In another 15 minutes, as the fog rolls in, no boats will be visible beyond the Handy dock office.
Since then, our lives have been a tux-free zone, especially the past four shorts-and-tee-shirts cruising years - that is, until the day Chris and Radford decided to tie the knot, and asked Douglas to be in their wedding. As my husband, looking so handsome in his dapper rent-a-tux, hobnobbed with guests, and danced up a storm with Chris and me, I had to smile, remembering him that morning many years ago in his old tux with its midget pants, now long gone, dumped with vehemence in the nearest Salvation Army box the morning after the California wedding.

As Chris and Radford flew out for their honeymoon, we flew back to Portland and Ithaka, still talking about the wedding, and discussing what form of diet we should now embark upon.
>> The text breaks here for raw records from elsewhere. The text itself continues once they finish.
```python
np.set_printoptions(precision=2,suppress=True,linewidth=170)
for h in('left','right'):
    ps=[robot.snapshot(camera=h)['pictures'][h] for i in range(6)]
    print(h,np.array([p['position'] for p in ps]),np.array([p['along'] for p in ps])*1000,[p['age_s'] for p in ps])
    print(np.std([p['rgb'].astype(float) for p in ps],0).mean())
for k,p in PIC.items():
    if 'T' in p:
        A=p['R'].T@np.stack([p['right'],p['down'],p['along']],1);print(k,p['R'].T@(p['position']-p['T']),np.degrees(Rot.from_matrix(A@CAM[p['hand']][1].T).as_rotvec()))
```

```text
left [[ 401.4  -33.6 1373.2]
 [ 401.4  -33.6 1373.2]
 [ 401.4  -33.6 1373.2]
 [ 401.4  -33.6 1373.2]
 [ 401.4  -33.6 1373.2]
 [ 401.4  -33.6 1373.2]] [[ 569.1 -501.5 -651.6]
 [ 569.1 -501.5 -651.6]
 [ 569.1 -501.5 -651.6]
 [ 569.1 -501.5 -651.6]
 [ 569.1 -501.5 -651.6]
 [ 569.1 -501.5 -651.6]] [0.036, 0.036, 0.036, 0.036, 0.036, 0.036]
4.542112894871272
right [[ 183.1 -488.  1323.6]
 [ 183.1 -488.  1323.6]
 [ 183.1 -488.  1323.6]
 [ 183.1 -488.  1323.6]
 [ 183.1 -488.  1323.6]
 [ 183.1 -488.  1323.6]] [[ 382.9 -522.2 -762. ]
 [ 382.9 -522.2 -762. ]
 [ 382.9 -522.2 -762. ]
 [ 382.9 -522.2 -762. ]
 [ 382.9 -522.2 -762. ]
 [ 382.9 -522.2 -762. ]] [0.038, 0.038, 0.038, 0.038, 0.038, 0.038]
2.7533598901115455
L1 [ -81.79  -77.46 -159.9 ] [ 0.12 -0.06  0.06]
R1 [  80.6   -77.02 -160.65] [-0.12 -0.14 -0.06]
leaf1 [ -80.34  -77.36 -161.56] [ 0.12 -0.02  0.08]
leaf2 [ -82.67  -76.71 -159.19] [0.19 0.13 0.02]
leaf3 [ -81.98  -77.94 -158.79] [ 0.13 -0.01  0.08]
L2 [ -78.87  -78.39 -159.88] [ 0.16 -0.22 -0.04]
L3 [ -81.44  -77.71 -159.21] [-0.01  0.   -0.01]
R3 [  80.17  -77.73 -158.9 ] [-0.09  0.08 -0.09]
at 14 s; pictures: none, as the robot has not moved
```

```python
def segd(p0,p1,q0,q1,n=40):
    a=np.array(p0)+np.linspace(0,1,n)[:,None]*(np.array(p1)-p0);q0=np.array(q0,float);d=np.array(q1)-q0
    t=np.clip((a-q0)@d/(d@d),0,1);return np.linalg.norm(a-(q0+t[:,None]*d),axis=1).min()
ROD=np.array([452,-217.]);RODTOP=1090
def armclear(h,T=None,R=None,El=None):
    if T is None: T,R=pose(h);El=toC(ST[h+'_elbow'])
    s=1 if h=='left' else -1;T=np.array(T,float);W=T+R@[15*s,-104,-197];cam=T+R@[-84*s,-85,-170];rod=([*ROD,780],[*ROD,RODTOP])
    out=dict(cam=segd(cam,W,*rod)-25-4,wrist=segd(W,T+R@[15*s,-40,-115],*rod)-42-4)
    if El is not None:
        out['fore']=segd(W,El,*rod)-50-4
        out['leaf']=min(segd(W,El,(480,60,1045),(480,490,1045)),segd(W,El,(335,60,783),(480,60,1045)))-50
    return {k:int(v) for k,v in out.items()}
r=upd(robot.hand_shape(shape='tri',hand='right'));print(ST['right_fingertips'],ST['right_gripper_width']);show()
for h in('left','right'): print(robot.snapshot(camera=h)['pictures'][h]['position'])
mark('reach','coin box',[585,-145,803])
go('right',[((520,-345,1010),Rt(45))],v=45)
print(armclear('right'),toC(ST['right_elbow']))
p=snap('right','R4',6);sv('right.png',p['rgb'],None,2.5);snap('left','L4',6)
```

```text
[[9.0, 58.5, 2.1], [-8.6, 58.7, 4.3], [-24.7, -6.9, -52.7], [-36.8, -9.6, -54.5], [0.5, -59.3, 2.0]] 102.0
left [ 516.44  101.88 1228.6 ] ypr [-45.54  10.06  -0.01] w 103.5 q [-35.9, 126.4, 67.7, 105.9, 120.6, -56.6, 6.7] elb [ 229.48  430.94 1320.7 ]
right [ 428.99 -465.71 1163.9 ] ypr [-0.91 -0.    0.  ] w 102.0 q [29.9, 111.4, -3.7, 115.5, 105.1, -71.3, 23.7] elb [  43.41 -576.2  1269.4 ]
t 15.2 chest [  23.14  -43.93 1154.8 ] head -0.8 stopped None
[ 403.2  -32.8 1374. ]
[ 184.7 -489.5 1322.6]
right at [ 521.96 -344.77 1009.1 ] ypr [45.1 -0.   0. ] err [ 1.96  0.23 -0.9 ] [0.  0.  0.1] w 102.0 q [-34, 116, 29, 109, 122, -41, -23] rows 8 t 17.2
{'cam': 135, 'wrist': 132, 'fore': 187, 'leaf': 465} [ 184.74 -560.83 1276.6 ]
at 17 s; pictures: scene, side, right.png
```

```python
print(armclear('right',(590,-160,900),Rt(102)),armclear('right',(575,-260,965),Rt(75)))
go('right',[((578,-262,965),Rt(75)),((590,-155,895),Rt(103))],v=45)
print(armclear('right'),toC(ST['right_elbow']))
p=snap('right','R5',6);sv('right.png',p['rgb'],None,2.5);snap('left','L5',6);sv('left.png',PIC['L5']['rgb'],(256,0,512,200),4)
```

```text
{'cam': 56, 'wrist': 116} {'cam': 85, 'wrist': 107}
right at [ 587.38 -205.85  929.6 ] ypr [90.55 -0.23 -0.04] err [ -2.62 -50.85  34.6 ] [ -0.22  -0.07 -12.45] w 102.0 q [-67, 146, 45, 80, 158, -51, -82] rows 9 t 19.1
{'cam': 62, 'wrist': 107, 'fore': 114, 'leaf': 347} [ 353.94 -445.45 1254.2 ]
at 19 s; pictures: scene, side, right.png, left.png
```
We picked up some groceries, paid our bill at Handy, and set sail for Quahog Bay on a clear morning promising to be a beautiful day. But this is Maine, where beautiful days come in myriad forms. This one made a bright entry before becoming as white as a wedding cake by noon. The fog seemed to speak to me though, as we groped along. "Hey, c'mon, think about it," it seemed to say. "Without me to give you all a little challenge, EVERYone would be up here, right? Without me, this might as well be SWEDEN, for heaven's sake!"


Trees seem to grow out from the granite all along the rugged coastline.
We felt our way to Quahog Bay, dropped the hook in 20 feet at high tide, motored back on our chain and, instead of that reassuring tug you feel when you're well planted, we dragged. We raised the muddy anchor, moved to a new spot, dropped again, motored gently back and dragged again; raised the anchor, moved again, dropped again (this time much more slowly) and, finally, we held. The learning never ends. And now here we sit, three days later. Around us is a huge protected bay, as beautiful as everyone promised it would be, cradling so many little islands, nooks, and crannies to explore, thick trees, a couple of tasteful homes hidden among them, and other than the hint of a mast here and there behind the deep tufts of green and rock, we have the whole place pretty much to ourselves.

The deep scent of thick wet forest wafts out to Ithaka, bringing with it sweet memories of other forests explored in childhood, and of cut Christmas trees from cherished times gone by. Near where I sit writing, at the nav desk, I notice the barometer rising quickly, and the sun beginning to elbow the clouds aside. The birds begin singing and calling again as the blanket of fog exits stage left, as quickly as it arrived, and the scene around us comes alive again. Fish jump around the boat, and the kayak bobs behind Ithaka, ready for action.